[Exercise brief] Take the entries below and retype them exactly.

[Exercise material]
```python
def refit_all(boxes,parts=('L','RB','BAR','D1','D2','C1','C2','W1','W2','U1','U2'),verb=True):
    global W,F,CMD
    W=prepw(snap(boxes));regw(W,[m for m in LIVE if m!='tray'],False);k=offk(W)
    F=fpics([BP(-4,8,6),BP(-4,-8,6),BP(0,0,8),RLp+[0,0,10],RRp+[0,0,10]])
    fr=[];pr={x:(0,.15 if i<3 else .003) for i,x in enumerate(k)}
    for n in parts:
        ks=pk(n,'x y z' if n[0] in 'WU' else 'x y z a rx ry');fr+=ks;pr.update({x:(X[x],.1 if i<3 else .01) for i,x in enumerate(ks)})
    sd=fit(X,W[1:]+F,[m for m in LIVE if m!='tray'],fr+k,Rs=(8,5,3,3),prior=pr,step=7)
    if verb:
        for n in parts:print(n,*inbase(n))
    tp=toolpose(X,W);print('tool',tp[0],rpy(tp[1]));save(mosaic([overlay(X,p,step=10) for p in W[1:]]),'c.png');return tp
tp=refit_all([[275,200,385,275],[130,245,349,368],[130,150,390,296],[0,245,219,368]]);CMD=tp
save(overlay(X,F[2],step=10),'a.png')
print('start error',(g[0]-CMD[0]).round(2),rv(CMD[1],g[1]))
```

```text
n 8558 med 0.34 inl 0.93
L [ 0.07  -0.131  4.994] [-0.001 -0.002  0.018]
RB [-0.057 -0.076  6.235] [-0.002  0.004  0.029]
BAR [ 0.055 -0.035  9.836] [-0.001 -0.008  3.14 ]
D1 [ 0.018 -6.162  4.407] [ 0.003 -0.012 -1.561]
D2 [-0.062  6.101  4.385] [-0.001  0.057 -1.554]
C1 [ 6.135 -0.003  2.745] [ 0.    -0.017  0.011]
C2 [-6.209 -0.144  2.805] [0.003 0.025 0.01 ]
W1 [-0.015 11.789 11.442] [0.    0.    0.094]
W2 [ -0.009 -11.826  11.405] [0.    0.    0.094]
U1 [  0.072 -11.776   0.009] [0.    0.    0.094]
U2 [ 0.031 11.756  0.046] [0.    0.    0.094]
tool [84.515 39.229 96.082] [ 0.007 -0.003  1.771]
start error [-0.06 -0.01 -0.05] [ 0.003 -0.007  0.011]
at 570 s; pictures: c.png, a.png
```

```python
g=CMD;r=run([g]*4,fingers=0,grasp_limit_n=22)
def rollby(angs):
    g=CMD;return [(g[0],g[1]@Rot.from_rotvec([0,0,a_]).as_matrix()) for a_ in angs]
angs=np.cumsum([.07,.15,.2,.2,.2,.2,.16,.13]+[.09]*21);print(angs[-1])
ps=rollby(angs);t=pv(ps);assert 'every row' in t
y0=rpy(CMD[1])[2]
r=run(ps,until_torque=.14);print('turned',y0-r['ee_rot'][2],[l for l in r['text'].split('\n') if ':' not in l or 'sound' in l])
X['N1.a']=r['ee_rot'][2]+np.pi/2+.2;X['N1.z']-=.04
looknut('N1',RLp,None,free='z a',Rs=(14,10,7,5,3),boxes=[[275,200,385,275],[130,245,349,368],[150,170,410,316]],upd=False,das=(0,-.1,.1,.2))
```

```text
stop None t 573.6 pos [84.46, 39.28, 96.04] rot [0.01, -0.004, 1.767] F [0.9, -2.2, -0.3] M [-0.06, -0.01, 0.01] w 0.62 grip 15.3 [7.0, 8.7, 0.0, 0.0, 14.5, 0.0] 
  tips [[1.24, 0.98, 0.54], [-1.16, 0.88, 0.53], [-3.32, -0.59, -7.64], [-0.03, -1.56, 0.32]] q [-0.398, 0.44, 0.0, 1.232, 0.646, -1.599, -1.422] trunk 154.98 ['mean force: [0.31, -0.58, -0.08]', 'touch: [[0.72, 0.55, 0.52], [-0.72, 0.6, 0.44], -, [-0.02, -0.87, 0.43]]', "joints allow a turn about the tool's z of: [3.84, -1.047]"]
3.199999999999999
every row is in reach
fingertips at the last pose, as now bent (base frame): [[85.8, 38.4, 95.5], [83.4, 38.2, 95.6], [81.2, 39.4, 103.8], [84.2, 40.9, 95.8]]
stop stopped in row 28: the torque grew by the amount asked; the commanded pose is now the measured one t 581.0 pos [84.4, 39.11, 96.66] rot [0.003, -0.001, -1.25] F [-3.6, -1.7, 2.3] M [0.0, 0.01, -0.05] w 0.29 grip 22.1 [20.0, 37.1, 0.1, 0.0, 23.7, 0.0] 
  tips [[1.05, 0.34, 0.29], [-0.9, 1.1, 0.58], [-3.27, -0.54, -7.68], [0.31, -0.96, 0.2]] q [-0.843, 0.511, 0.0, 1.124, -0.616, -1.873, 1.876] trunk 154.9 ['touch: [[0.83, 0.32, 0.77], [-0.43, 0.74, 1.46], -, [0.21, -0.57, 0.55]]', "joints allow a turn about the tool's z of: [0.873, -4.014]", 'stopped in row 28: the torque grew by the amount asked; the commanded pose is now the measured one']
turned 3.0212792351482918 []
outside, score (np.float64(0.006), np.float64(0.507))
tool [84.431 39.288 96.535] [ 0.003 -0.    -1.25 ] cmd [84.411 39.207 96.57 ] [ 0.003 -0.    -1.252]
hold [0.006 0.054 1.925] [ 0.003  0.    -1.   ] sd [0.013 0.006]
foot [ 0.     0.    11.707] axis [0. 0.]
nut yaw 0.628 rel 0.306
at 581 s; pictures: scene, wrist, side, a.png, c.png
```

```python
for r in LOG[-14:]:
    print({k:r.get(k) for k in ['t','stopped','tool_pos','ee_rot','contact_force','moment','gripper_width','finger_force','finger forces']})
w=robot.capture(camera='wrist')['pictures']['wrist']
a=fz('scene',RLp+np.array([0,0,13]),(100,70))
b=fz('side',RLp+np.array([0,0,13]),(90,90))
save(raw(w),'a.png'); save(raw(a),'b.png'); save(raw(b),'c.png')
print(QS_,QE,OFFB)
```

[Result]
```python
def refit_all(boxes,parts=('L','RB','BAR','D1','D2','C1','C2','W1','W2','U1','U2'),verb=True):
    global W,F,CMD
    W=prepw(snap(boxes));regw(W,[m for m in LIVE if m!='tray'],False);k=offk(W)
    F=fpics([BP(-4,8,6),BP(-4,-8,6),BP(0,0,8),RLp+[0,0,10],RRp+[0,0,10]])
    fr=[];pr={x:(0,.15 if i<3 else .003) for i,x in enumerate(k)}
    for n in parts:
        ks=pk(n,'x y z' if n[0] in 'WU' else 'x y z a rx ry');fr+=ks;pr.update({x:(X[x],.1 if i<3 else .01) for i,x in enumerate(ks)})
    sd=fit(X,W[1:]+F,[m for m in LIVE if m!='tray'],fr+k,Rs=(8,5,3,3),prior=pr,step=7)
    if verb:
        for n in parts:print(n,*inbase(n))
    tp=toolpose(X,W);print('tool',tp[0],rpy(tp[1]));save(mosaic([overlay(X,p,step=10) for p in W[1:]]),'c.png');return tp
tp=refit_all([[275,200,385,275],[130,245,349,368],[130,150,390,296],[0,245,219,368]]);CMD=tp
save(overlay(X,F[2],step=10),'a.png')
print('start error',(g[0]-CMD[0]).round(2),rv(CMD[1],g[1]))
```

```text
n 8558 med 0.34 inl 0.93
L [ 0.07  -0.131  4.994] [-0.001 -0.002  0.018]
RB [-0.057 -0.076  6.235] [-0.002  0.004  0.029]
BAR [ 0.055 -0.035  9.836] [-0.001 -0.008  3.14 ]
D1 [ 0.018 -6.162  4.407] [ 0.003 -0.012 -1.561]
D2 [-0.062  6.101  4.385] [-0.001  0.057 -1.554]
C1 [ 6.135 -0.003  2.745] [ 0.    -0.017  0.011]
C2 [-6.209 -0.144  2.805] [0.003 0.025 0.01 ]
W1 [-0.015 11.789 11.442] [0.    0.    0.094]
W2 [ -0.009 -11.826  11.405] [0.    0.    0.094]
U1 [  0.072 -11.776   0.009] [0.    0.    0.094]
U2 [ 0.031 11.756  0.046] [0.    0.    0.094]
tool [84.515 39.229 96.082] [ 0.007 -0.003  1.771]
start error [-0.06 -0.01 -0.05] [ 0.003 -0.007  0.011]
at 570 s; pictures: c.png, a.png
```

```python
g=CMD;r=run([g]*4,fingers=0,grasp_limit_n=22)
def rollby(angs):
    g=CMD;return [(g[0],g[1]@Rot.from_rotvec([0,0,a_]).as_matrix()) for a_ in angs]
angs=np.cumsum([.07,.15,.2,.2,.2,.2,.16,.13]+[.09]*21);print(angs[-1])
ps=rollby(angs);t=pv(ps);assert 'every row' in t
y0=rpy(CMD[1])[2]
r=run(ps,until_torque=.14);print('turned',y0-r['ee_rot'][2],[l for l in r['text'].split('\n') if ':' not in l or 'sound' in l])
X['N1.a']=r['ee_rot'][2]+np.pi/2+.2;X['N1.z']-=.04
looknut('N1',RLp,None,free='z a',Rs=(14,10,7,5,3),boxes=[[275,200,385,275],[130,245,349,368],[150,170,410,316]],upd=False,das=(0,-.1,.1,.2))
```

```text
stop None t 573.6 pos [84.46, 39.28, 96.04] rot [0.01, -0.004, 1.767] F [0.9, -2.2, -0.3] M [-0.06, -0.01, 0.01] w 0.62 grip 15.3 [7.0, 8.7, 0.0, 0.0, 14.5, 0.0] 
  tips [[1.24, 0.98, 0.54], [-1.16, 0.88, 0.53], [-3.32, -0.59, -7.64], [-0.03, -1.56, 0.32]] q [-0.398, 0.44, 0.0, 1.232, 0.646, -1.599, -1.422] trunk 154.98 ['mean force: [0.31, -0.58, -0.08]', 'touch: [[0.72, 0.55, 0.52], [-0.72, 0.6, 0.44], -, [-0.02, -0.87, 0.43]]', "joints allow a turn about the tool's z of: [3.84, -1.047]"]
3.199999999999999
every row is in reach
fingertips at the last pose, as now bent (base frame): [[85.8, 38.4, 95.5], [83.4, 38.2, 95.6], [81.2, 39.4, 103.8], [84.2, 40.9, 95.8]]
stop stopped in row 28: the torque grew by the amount asked; the commanded pose is now the measured one t 581.0 pos [84.4, 39.11, 96.66] rot [0.003, -0.001, -1.25] F [-3.6, -1.7, 2.3] M [0.0, 0.01, -0.05] w 0.29 grip 22.1 [20.0, 37.1, 0.1, 0.0, 23.7, 0.0] 
  tips [[1.05, 0.34, 0.29], [-0.9, 1.1, 0.58], [-3.27, -0.54, -7.68], [0.31, -0.96, 0.2]] q [-0.843, 0.511, 0.0, 1.124, -0.616, -1.873, 1.876] trunk 154.9 ['touch: [[0.83, 0.32, 0.77], [-0.43, 0.74, 1.46], -, [0.21, -0.57, 0.55]]', "joints allow a turn about the tool's z of: [0.873, -4.014]", 'stopped in row 28: the torque grew by the amount asked; the commanded pose is now the measured one']
turned 3.0212792351482918 []
outside, score (np.float64(0.006), np.float64(0.507))
tool [84.431 39.288 96.535] [ 0.003 -0.    -1.25 ] cmd [84.411 39.207 96.57 ] [ 0.003 -0.    -1.252]
hold [0.006 0.054 1.925] [ 0.003  0.    -1.   ] sd [0.013 0.006]
foot [ 0.     0.    11.707] axis [0. 0.]
nut yaw 0.628 rel 0.306
at 581 s; pictures: scene, wrist, side, a.png, c.png
```

```python
for r in LOG[-14:]:
    print({k:r.get(k) for k in ['t','stopped','tool_pos','ee_rot','contact_force','moment','gripper_width','finger_force','finger forces']})
w=robot.capture(camera='wrist')['pictures']['wrist']
a=fz('scene',RLp+np.array([0,0,13]),(100,70))
b=fz('side',RLp+np.array([0,0,13]),(90,90))
save(raw(w),'a.png'); save(raw(a),'b.png'); save(raw(b),'c.png')
print(QS_,QE,OFFB)
```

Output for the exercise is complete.